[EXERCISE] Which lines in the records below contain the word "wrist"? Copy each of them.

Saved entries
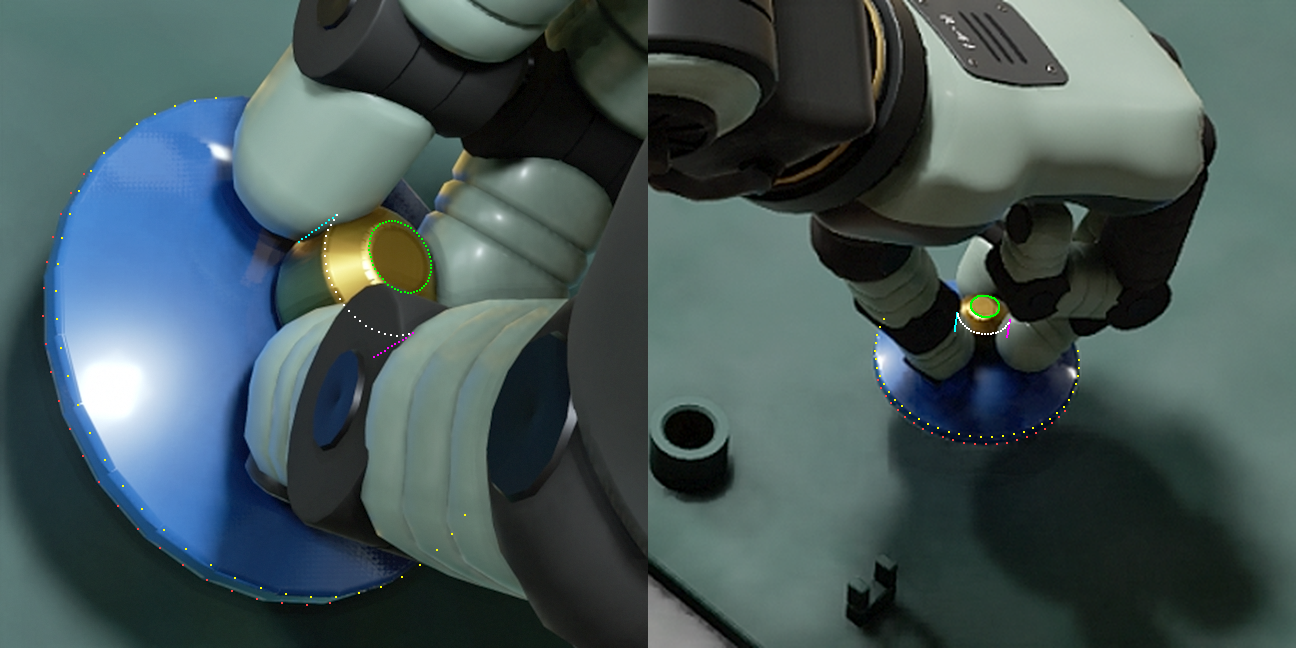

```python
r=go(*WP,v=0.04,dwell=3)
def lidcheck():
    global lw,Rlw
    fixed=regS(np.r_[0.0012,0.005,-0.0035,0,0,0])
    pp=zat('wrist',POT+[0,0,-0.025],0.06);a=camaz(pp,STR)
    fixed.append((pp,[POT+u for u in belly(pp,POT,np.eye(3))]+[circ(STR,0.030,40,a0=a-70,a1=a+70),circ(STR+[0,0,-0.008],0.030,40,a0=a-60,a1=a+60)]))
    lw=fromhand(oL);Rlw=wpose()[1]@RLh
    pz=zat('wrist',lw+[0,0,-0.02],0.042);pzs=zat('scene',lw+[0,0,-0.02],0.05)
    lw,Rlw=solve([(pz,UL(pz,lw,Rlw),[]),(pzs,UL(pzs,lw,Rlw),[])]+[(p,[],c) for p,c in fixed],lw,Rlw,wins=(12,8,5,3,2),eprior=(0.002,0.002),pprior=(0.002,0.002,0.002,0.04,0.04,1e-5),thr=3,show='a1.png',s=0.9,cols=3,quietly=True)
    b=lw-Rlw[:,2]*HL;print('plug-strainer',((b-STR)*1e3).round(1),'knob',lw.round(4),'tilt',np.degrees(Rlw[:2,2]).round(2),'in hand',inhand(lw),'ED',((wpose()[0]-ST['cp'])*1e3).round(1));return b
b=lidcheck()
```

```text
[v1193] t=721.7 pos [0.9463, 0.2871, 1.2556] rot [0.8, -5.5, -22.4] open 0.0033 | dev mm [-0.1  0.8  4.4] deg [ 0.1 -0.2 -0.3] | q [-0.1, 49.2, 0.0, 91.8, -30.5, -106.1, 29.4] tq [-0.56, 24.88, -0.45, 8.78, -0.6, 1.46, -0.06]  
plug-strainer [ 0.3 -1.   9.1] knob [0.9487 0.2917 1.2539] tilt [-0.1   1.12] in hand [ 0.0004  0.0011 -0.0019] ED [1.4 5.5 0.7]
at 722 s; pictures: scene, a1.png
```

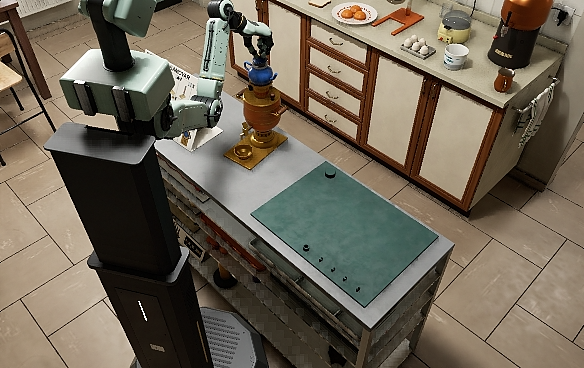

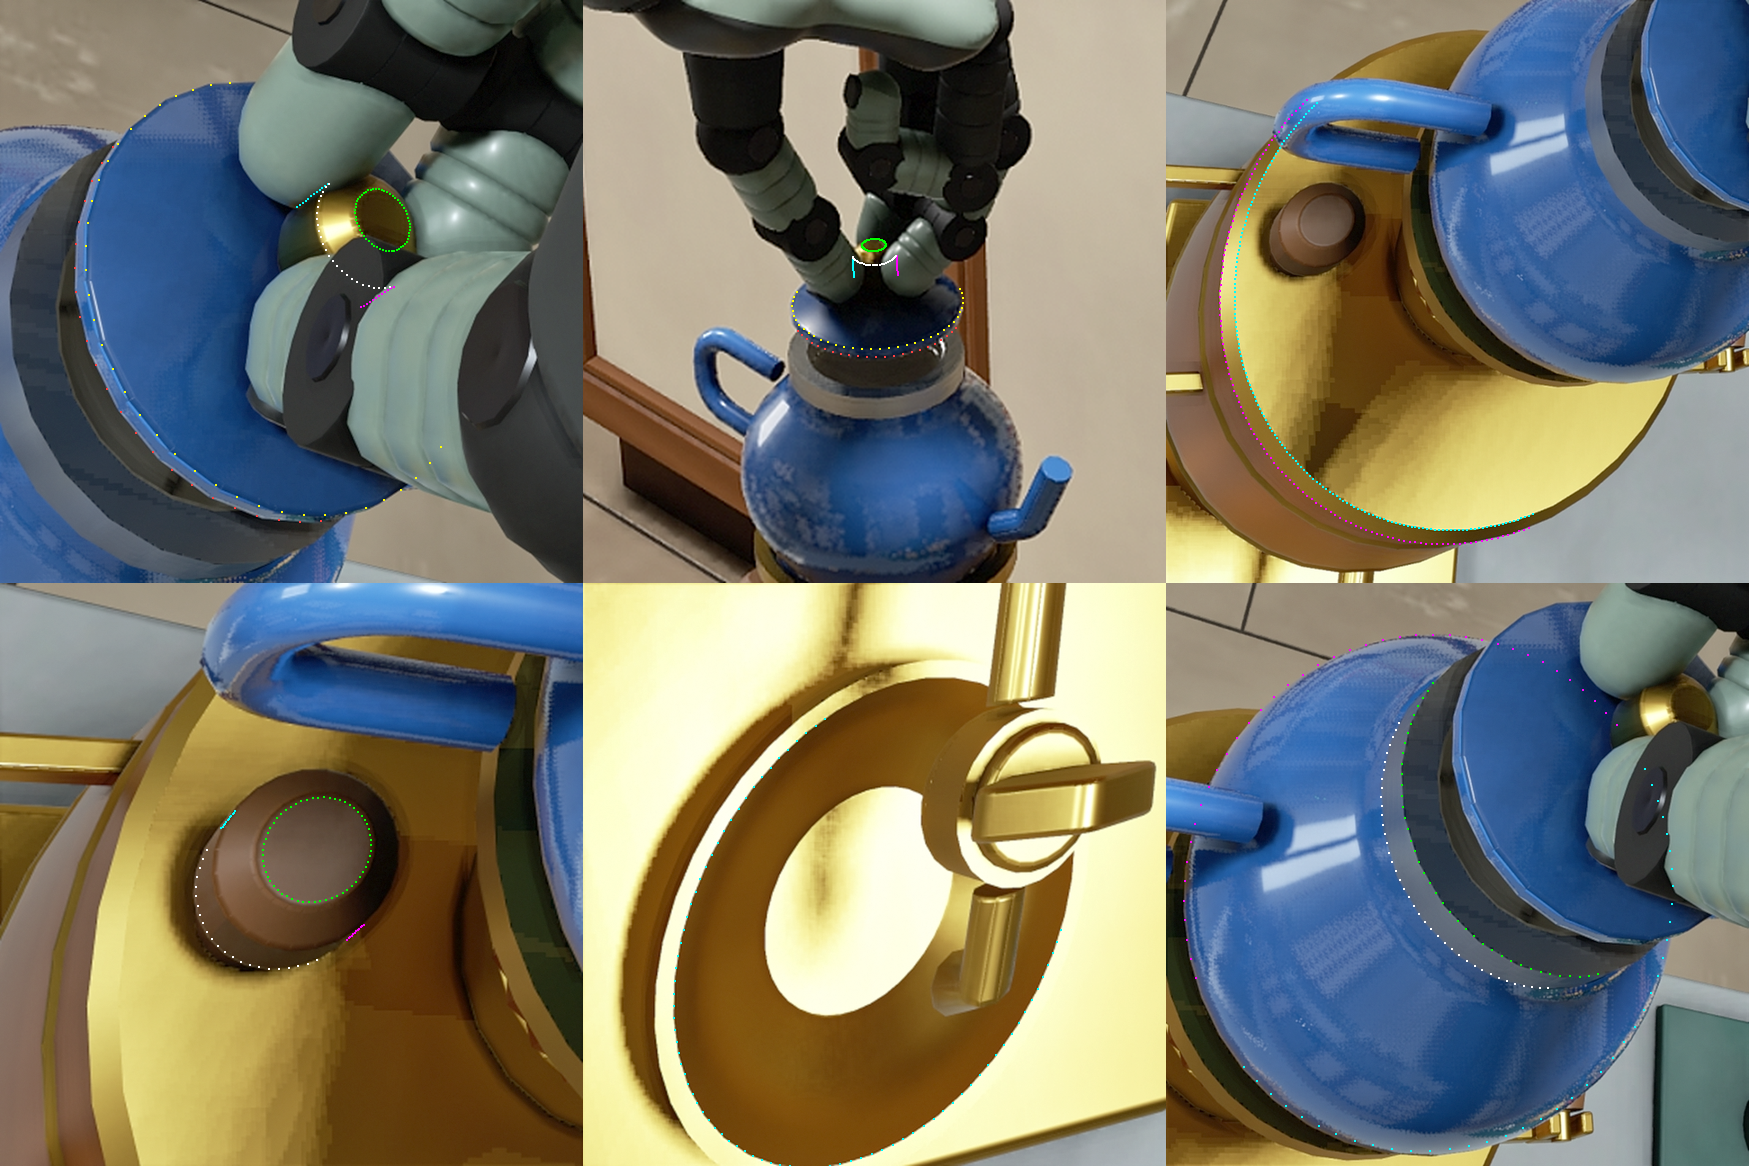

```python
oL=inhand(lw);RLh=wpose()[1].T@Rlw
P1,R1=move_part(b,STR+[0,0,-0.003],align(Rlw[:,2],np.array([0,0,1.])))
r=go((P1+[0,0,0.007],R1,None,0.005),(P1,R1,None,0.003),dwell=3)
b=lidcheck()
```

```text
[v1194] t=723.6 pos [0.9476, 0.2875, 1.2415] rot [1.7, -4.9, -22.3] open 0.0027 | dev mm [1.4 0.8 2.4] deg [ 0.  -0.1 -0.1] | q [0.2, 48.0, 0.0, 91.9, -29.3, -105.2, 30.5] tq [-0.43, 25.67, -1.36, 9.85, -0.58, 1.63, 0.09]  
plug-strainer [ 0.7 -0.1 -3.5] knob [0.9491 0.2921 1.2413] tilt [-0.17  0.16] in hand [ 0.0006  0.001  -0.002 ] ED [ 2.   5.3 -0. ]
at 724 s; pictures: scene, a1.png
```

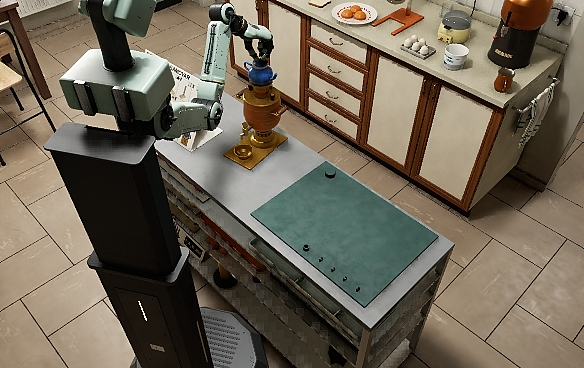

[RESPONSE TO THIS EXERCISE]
    pp=zat('wrist',POT+[0,0,-0.025],0.06);a=camaz(pp,STR)
    pz=zat('wrist',lw+[0,0,-0.02],0.042);pzs=zat('scene',lw+[0,0,-0.02],0.05)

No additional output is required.